When I got sober after several years, I noticed my sugar intake was really climbing. I don’t just mean I was eating a lot of sugar, I was straight up addicted to sugar like I had been alcohol. It started to impact my life in a way that alcohol did. 

I was justifying.

I was rationalizing.

I was feeling sick when I was eating it. 

I had to choose to do a deeper dive on myself as a recovering person.

So I caution you, when you hear yourself saying or feeling or thinking “They’ve proven it in the past, they can do it. So I want them to do it again.” 

I understand why you want them to do it. I just want you to know that the majority of people don’t or can’t and it’s why we lose so many people to addiction.

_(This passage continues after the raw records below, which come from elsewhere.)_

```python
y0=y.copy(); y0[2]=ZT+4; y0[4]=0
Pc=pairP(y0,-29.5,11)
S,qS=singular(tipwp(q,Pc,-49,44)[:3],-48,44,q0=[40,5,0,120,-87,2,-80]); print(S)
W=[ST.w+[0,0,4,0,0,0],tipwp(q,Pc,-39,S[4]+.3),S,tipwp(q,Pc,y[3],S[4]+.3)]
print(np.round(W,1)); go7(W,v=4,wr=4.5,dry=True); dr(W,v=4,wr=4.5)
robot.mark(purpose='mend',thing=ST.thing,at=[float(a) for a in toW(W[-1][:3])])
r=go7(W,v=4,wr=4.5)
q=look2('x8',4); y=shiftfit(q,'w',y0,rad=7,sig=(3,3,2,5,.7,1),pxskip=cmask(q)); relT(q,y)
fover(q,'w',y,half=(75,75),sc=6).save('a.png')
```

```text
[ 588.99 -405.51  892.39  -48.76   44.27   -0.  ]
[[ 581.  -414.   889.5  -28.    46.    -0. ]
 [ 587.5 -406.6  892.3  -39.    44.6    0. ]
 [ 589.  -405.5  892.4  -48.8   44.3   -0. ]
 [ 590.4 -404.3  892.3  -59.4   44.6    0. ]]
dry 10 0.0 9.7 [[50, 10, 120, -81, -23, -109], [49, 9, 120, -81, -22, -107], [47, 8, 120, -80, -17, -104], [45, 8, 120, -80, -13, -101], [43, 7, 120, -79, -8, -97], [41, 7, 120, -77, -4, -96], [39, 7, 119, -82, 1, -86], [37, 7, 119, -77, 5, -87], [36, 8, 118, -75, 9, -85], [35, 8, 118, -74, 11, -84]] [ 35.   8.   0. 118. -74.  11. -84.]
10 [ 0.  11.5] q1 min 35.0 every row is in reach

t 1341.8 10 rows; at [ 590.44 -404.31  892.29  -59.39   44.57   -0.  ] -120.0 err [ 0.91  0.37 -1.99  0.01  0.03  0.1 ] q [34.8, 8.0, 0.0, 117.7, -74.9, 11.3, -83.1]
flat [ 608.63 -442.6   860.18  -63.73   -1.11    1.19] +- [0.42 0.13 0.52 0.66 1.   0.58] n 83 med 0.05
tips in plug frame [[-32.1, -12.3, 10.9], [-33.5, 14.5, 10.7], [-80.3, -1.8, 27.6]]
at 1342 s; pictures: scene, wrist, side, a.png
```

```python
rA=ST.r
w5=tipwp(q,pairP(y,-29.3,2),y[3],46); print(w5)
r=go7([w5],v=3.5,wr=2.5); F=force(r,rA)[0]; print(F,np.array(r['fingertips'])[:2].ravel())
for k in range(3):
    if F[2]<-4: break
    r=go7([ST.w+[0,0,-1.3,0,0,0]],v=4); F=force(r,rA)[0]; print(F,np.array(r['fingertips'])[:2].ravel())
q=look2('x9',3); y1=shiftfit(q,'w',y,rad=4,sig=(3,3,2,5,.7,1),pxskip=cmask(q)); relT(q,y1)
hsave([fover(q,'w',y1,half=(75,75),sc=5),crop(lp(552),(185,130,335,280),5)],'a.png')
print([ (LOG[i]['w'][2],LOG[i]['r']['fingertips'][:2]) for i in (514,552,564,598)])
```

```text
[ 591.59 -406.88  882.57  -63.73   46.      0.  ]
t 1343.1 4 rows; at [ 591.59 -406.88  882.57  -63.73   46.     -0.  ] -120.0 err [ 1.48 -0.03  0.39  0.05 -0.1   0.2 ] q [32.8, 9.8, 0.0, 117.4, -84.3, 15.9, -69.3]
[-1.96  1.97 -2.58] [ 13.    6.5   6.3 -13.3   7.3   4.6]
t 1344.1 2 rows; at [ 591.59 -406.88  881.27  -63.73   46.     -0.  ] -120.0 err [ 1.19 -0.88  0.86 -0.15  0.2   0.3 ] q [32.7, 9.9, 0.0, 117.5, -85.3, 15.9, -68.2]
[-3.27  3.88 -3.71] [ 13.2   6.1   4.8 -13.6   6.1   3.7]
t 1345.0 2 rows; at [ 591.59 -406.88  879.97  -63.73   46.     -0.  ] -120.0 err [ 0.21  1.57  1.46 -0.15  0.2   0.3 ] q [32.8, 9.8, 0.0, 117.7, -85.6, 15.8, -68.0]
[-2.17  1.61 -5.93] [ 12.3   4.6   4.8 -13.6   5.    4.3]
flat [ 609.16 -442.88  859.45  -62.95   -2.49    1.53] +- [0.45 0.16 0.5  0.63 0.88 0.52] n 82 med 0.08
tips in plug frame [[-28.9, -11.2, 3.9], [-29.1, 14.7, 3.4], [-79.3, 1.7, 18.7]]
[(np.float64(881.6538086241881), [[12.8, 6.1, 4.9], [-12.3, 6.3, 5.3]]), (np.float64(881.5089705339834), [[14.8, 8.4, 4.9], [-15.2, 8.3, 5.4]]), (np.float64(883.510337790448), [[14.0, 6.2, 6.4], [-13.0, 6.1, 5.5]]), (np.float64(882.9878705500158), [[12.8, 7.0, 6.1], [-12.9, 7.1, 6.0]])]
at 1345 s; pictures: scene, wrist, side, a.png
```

While someone has been able to do it in the past, if they’re not doing it now…. 

Well, the past is usually an indicator of the future, right? So if they’ve fallen off before… 

In this case, professional guidance on how to help her is best. 

We have professional guidance here at Tipping PointTM and we are experts at engaging people. 

Typically, we’re not going to engage your loved one by having them calling us. You certainly can give them our phone number and hope they call, but 98% of them don’t or won’t because they’re addicted. They’re caught in the trap of lying, denying and justifying and rationalizing. 

What we do at Tipping PointTM is we want to help you get them to call us and we have a way that we teach you to do that. That’s our introductory program: Stop The Chaos

That is what this individual and her mom are going to begin with. They are coming to our Double Circle Meeting and they’re going to take Stop The Chaos. Our introductory program is where you can start to get information about how to make changes. 

We want you to access this information because we want you to have the knowledge, the tools and the resources to make a difference. Because you’re not wrong for setting healthy boundaries. They are hard to set. But we’d like to help you do that so that you don’t live drowning in the chaos of addiction and your loved one actually will create change when you change. We’re asking you to do some hard things so that they can do the same.

So stick around because new things are coming to Tipping PointTM

Forward this to someone if you think it will be helpful to them. I hope something here today that I said is landing with you. Go do something different. I know I am.

Leave a Comment


  1. Julie

    Kate, it is so helpful to be reminded that addiction is the result of internal issues going on that, without outside help, lead someone to self medication. It really takes the need to be angry away. I realize, too, that when my son is sober he gets addicted to a golf video game as a way to soothe. So, if I’m hearing you right, that’s a sign that he needs to dive deeper into his internal issues.

    • Kate Duffy

      Julie, yes, learning about and understanding addiction is pivotal for family members to be able to help their loved one and to know what is yours to manage. The teaching here is twofold: 1) When you learn about the disease, about what is really going on, you can become an observer of it and not get hooked into it (btw, your biggest win is to notice these addictive layers and patterns in yourself first!). 2) The next point is you learn that your anger and your feelings are your business and are yours to manage…while your loved one’s experience is theirs to manage. Likewise, their recovery and when and what they choose to look into is their job. That’s their recovery path. And the best way to support them on it is to continue along your own recovery path.

      Does your son need to dive deeper? That will be his to decide. What’s for you to do is keep diving deeper in your recovery…And you are doing it!